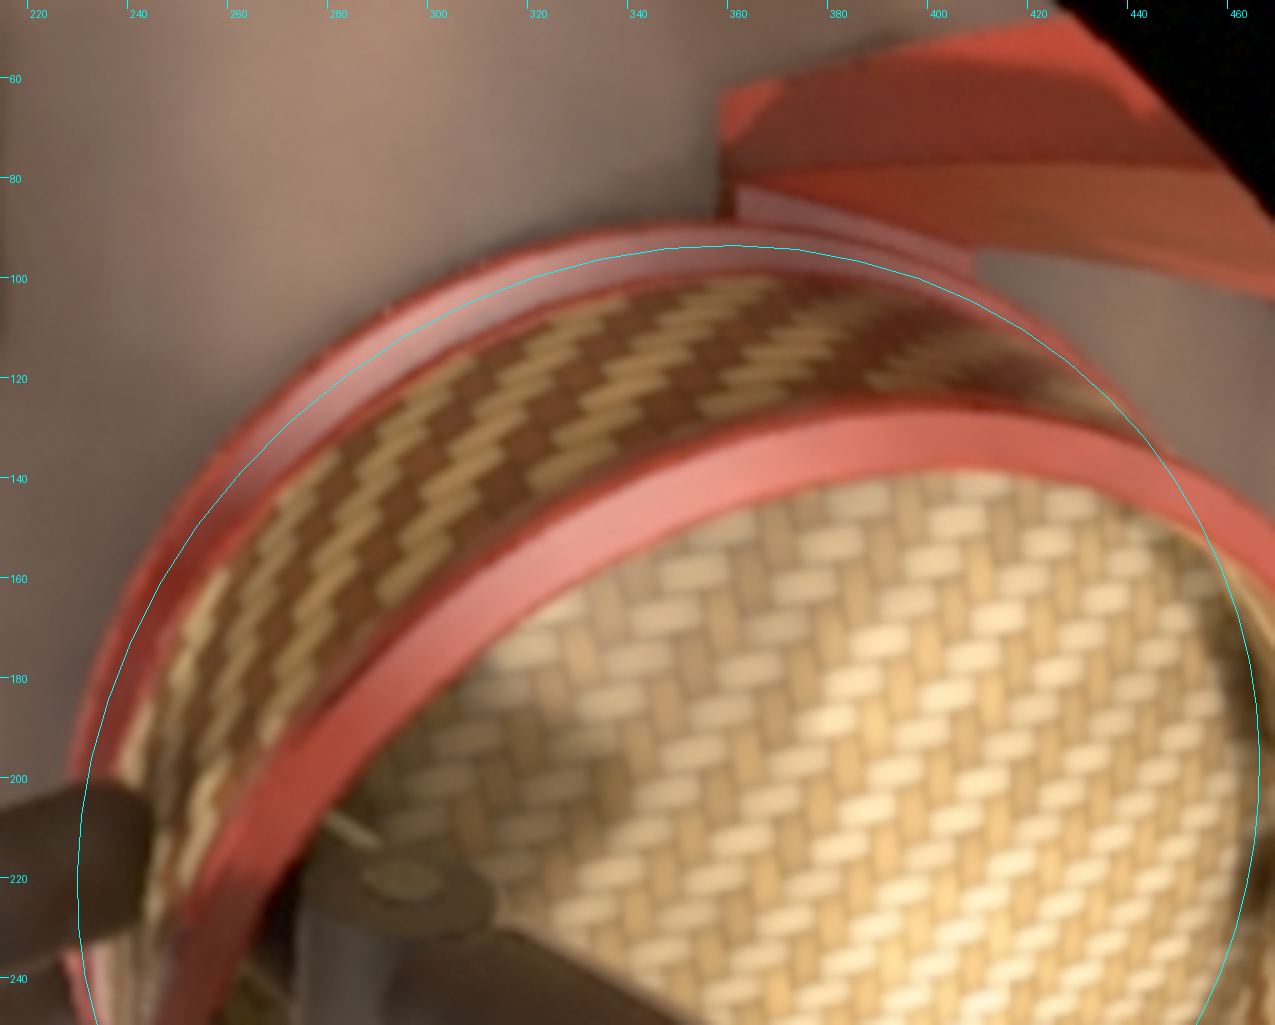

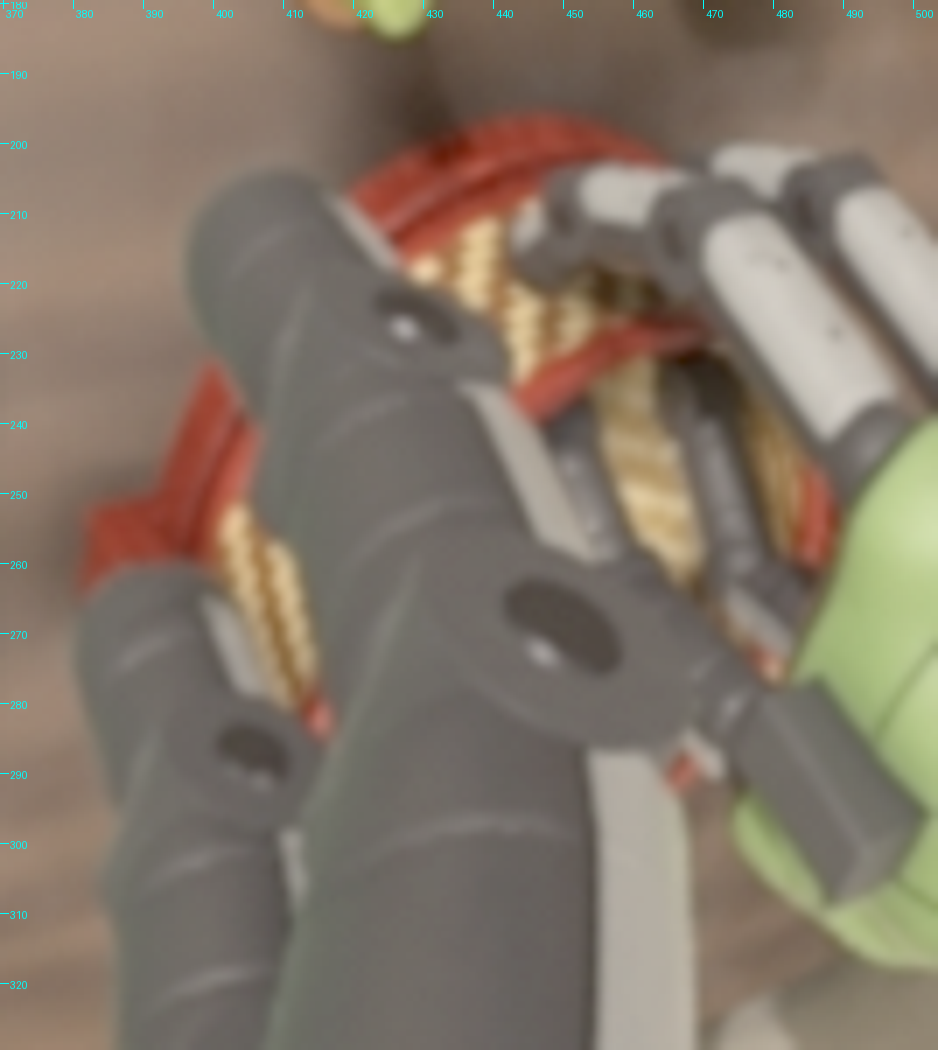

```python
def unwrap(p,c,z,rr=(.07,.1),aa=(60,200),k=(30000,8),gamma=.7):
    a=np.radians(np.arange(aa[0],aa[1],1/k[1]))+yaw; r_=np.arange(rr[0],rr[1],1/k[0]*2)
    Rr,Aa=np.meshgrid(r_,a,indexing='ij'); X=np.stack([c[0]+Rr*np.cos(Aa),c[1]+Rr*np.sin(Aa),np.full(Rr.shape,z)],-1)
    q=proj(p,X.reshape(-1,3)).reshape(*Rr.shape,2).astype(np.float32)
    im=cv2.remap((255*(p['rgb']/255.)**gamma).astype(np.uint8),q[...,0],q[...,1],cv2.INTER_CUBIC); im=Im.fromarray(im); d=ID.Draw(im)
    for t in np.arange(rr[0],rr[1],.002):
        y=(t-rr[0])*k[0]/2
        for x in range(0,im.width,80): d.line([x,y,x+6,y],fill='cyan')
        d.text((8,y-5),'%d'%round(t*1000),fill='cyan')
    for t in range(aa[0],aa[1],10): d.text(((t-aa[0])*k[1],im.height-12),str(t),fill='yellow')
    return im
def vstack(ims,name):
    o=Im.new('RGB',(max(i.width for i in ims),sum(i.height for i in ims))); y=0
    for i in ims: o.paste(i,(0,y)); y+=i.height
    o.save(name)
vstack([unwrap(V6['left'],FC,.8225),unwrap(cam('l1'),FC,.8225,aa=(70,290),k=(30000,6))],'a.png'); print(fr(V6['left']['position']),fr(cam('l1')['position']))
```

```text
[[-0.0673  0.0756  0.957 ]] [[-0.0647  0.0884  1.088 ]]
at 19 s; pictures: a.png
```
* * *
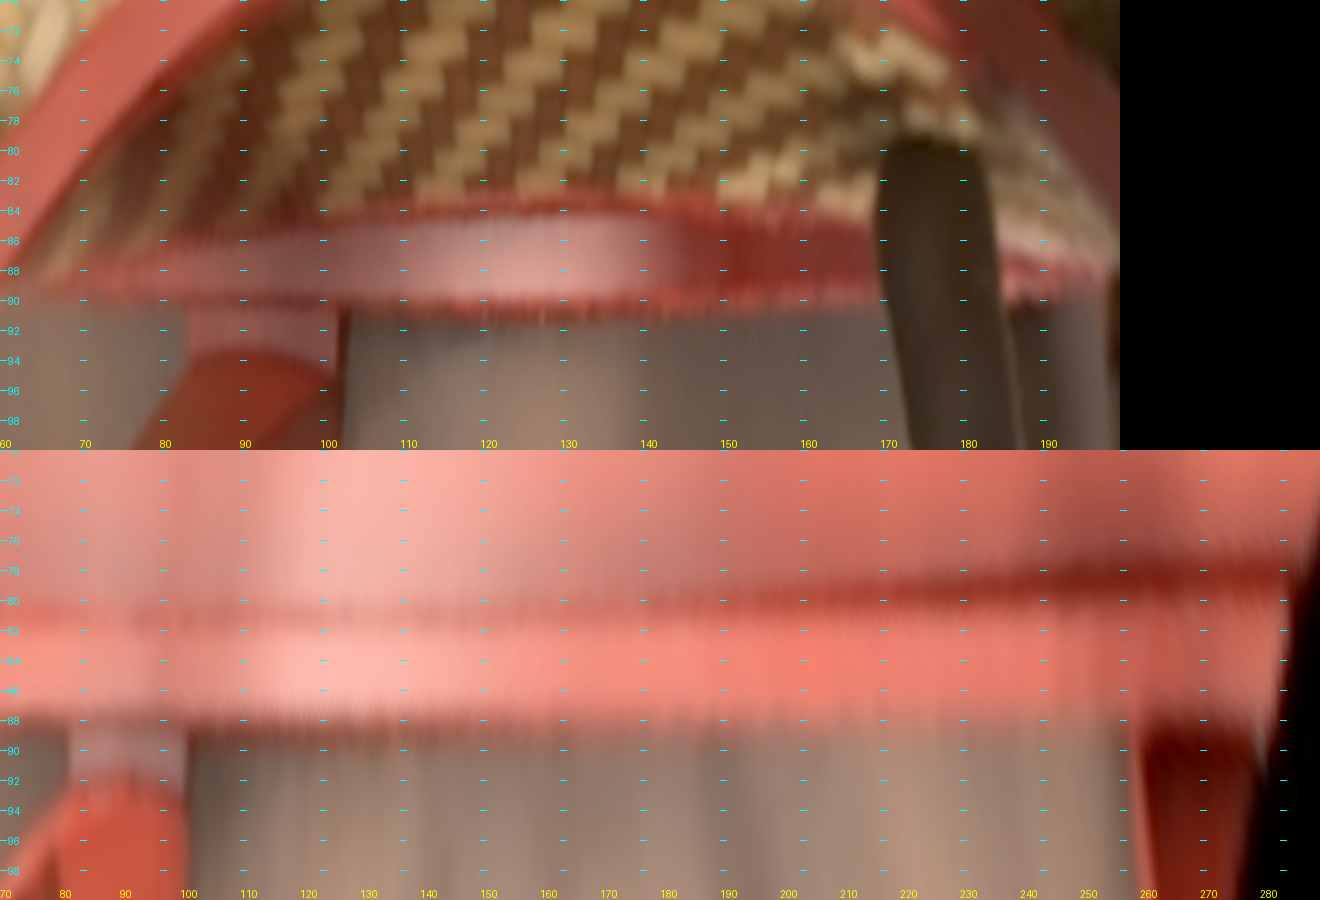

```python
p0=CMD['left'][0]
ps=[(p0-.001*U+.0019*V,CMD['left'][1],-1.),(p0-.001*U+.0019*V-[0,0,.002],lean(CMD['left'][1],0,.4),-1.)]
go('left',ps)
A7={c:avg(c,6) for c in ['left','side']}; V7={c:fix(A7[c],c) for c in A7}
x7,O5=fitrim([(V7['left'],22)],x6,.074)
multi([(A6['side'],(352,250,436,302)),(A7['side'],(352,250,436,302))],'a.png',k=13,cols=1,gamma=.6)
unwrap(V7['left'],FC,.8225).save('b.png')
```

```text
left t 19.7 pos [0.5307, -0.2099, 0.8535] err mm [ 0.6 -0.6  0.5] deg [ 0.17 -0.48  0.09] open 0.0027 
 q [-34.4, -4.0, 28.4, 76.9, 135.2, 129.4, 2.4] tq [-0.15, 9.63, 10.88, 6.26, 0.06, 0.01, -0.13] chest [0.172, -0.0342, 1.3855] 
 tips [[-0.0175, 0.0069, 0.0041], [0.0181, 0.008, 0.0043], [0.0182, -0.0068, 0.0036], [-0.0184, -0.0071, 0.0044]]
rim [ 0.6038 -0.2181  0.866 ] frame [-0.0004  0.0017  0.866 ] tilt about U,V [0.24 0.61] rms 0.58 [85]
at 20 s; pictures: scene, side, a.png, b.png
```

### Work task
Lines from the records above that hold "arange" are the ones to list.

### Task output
    a=np.radians(np.arange(aa[0],aa[1],1/k[1]))+yaw; r_=np.arange(rr[0],rr[1],1/k[0]*2)
    for t in np.arange(rr[0],rr[1],.002):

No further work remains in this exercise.